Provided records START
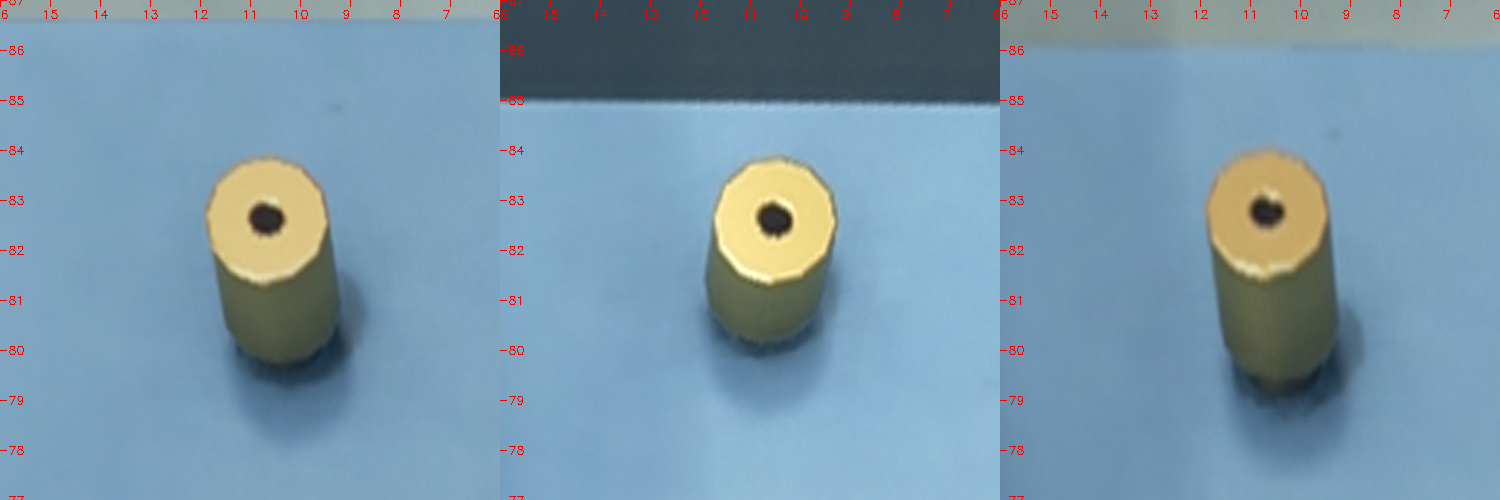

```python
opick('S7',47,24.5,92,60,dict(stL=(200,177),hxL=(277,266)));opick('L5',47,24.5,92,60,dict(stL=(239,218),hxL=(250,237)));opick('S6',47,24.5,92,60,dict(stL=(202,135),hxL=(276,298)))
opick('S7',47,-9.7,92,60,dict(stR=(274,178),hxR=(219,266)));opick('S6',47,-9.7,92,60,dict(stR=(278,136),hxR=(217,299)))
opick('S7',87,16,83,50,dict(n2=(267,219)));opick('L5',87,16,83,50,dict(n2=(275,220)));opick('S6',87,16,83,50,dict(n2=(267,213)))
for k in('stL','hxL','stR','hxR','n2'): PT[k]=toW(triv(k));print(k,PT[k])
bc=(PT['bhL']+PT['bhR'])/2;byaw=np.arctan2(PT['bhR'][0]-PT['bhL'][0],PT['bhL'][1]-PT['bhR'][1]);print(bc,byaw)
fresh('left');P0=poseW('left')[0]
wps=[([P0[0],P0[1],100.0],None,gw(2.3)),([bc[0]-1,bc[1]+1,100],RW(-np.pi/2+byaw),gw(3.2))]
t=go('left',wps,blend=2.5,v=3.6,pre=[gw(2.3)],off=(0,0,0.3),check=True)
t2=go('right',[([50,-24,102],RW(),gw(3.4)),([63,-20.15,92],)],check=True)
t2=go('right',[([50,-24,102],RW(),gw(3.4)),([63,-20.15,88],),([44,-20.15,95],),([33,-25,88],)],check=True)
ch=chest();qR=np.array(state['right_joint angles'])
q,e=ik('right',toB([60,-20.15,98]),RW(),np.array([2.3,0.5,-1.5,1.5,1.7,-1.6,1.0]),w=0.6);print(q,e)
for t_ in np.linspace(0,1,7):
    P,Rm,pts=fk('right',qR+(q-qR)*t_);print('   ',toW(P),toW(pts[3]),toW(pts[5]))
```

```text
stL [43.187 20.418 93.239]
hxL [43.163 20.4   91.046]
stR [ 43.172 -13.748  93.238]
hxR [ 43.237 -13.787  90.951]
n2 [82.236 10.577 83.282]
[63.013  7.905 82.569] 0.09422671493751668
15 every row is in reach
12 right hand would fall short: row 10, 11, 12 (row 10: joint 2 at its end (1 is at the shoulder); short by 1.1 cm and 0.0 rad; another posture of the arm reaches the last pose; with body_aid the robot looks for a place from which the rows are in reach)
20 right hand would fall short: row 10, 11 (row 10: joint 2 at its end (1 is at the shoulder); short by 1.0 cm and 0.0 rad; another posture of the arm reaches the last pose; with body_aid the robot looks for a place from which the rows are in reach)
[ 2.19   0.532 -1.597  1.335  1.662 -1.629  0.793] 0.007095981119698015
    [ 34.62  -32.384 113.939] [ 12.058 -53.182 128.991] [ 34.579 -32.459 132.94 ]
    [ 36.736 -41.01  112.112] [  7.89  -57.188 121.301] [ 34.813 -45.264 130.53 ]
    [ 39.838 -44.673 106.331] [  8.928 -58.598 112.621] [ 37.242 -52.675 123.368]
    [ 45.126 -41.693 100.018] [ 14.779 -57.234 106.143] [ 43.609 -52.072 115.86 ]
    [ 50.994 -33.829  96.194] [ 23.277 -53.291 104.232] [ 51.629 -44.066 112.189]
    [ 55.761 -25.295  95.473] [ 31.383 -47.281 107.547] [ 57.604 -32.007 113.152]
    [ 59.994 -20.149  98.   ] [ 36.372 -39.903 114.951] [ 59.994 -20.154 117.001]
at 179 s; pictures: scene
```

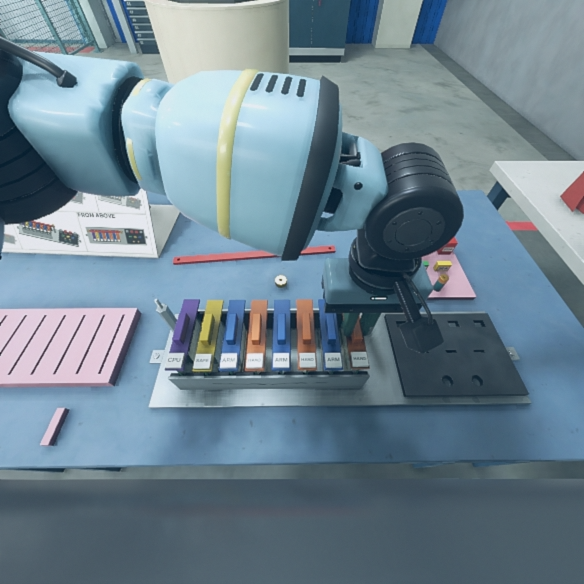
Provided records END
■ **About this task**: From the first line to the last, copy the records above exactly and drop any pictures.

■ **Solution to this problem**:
```python
opick('S7',47,24.5,92,60,dict(stL=(200,177),hxL=(277,266)));opick('L5',47,24.5,92,60,dict(stL=(239,218),hxL=(250,237)));opick('S6',47,24.5,92,60,dict(stL=(202,135),hxL=(276,298)))
opick('S7',47,-9.7,92,60,dict(stR=(274,178),hxR=(219,266)));opick('S6',47,-9.7,92,60,dict(stR=(278,136),hxR=(217,299)))
opick('S7',87,16,83,50,dict(n2=(267,219)));opick('L5',87,16,83,50,dict(n2=(275,220)));opick('S6',87,16,83,50,dict(n2=(267,213)))
for k in('stL','hxL','stR','hxR','n2'): PT[k]=toW(triv(k));print(k,PT[k])
bc=(PT['bhL']+PT['bhR'])/2;byaw=np.arctan2(PT['bhR'][0]-PT['bhL'][0],PT['bhL'][1]-PT['bhR'][1]);print(bc,byaw)
fresh('left');P0=poseW('left')[0]
wps=[([P0[0],P0[1],100.0],None,gw(2.3)),([bc[0]-1,bc[1]+1,100],RW(-np.pi/2+byaw),gw(3.2))]
t=go('left',wps,blend=2.5,v=3.6,pre=[gw(2.3)],off=(0,0,0.3),check=True)
t2=go('right',[([50,-24,102],RW(),gw(3.4)),([63,-20.15,92],)],check=True)
t2=go('right',[([50,-24,102],RW(),gw(3.4)),([63,-20.15,88],),([44,-20.15,95],),([33,-25,88],)],check=True)
ch=chest();qR=np.array(state['right_joint angles'])
q,e=ik('right',toB([60,-20.15,98]),RW(),np.array([2.3,0.5,-1.5,1.5,1.7,-1.6,1.0]),w=0.6);print(q,e)
for t_ in np.linspace(0,1,7):
    P,Rm,pts=fk('right',qR+(q-qR)*t_);print('   ',toW(P),toW(pts[3]),toW(pts[5]))
```

```text
stL [43.187 20.418 93.239]
hxL [43.163 20.4   91.046]
stR [ 43.172 -13.748  93.238]
hxR [ 43.237 -13.787  90.951]
n2 [82.236 10.577 83.282]
[63.013  7.905 82.569] 0.09422671493751668
15 every row is in reach
12 right hand would fall short: row 10, 11, 12 (row 10: joint 2 at its end (1 is at the shoulder); short by 1.1 cm and 0.0 rad; another posture of the arm reaches the last pose; with body_aid the robot looks for a place from which the rows are in reach)
20 right hand would fall short: row 10, 11 (row 10: joint 2 at its end (1 is at the shoulder); short by 1.0 cm and 0.0 rad; another posture of the arm reaches the last pose; with body_aid the robot looks for a place from which the rows are in reach)
[ 2.19   0.532 -1.597  1.335  1.662 -1.629  0.793] 0.007095981119698015
    [ 34.62  -32.384 113.939] [ 12.058 -53.182 128.991] [ 34.579 -32.459 132.94 ]
    [ 36.736 -41.01  112.112] [  7.89  -57.188 121.301] [ 34.813 -45.264 130.53 ]
    [ 39.838 -44.673 106.331] [  8.928 -58.598 112.621] [ 37.242 -52.675 123.368]
    [ 45.126 -41.693 100.018] [ 14.779 -57.234 106.143] [ 43.609 -52.072 115.86 ]
    [ 50.994 -33.829  96.194] [ 23.277 -53.291 104.232] [ 51.629 -44.066 112.189]
    [ 55.761 -25.295  95.473] [ 31.383 -47.281 107.547] [ 57.604 -32.007 113.152]
    [ 59.994 -20.149  98.   ] [ 36.372 -39.903 114.951] [ 59.994 -20.154 117.001]
at 179 s; pictures: scene
```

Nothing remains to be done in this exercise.